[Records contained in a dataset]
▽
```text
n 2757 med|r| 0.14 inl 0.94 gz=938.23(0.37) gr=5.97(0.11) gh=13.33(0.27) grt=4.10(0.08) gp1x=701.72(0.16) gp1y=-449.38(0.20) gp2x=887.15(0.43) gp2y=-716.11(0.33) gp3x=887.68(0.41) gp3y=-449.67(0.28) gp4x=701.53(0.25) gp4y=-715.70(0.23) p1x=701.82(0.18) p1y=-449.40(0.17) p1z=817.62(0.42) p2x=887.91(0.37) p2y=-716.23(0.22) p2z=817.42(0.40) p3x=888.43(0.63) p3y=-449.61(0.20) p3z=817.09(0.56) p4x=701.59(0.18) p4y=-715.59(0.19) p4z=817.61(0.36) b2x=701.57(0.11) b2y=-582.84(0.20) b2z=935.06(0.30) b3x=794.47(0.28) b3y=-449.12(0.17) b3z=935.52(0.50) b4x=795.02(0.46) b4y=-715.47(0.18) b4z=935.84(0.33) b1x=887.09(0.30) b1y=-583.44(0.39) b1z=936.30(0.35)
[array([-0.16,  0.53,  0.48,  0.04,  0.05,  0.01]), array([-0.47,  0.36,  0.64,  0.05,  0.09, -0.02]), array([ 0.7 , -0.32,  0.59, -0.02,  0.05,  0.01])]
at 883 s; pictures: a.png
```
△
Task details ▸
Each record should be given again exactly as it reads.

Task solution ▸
```text
n 2757 med|r| 0.14 inl 0.94 gz=938.23(0.37) gr=5.97(0.11) gh=13.33(0.27) grt=4.10(0.08) gp1x=701.72(0.16) gp1y=-449.38(0.20) gp2x=887.15(0.43) gp2y=-716.11(0.33) gp3x=887.68(0.41) gp3y=-449.67(0.28) gp4x=701.53(0.25) gp4y=-715.70(0.23) p1x=701.82(0.18) p1y=-449.40(0.17) p1z=817.62(0.42) p2x=887.91(0.37) p2y=-716.23(0.22) p2z=817.42(0.40) p3x=888.43(0.63) p3y=-449.61(0.20) p3z=817.09(0.56) p4x=701.59(0.18) p4y=-715.59(0.19) p4z=817.61(0.36) b2x=701.57(0.11) b2y=-582.84(0.20) b2z=935.06(0.30) b3x=794.47(0.28) b3y=-449.12(0.17) b3z=935.52(0.50) b4x=795.02(0.46) b4y=-715.47(0.18) b4z=935.84(0.33) b1x=887.09(0.30) b1y=-583.44(0.39) b1z=936.30(0.35)
[array([-0.16,  0.53,  0.48,  0.04,  0.05,  0.01]), array([-0.47,  0.36,  0.64,  0.05,  0.09, -0.02]), array([ 0.7 , -0.32,  0.59, -0.02,  0.05,  0.01])]
at 883 s; pictures: a.png
```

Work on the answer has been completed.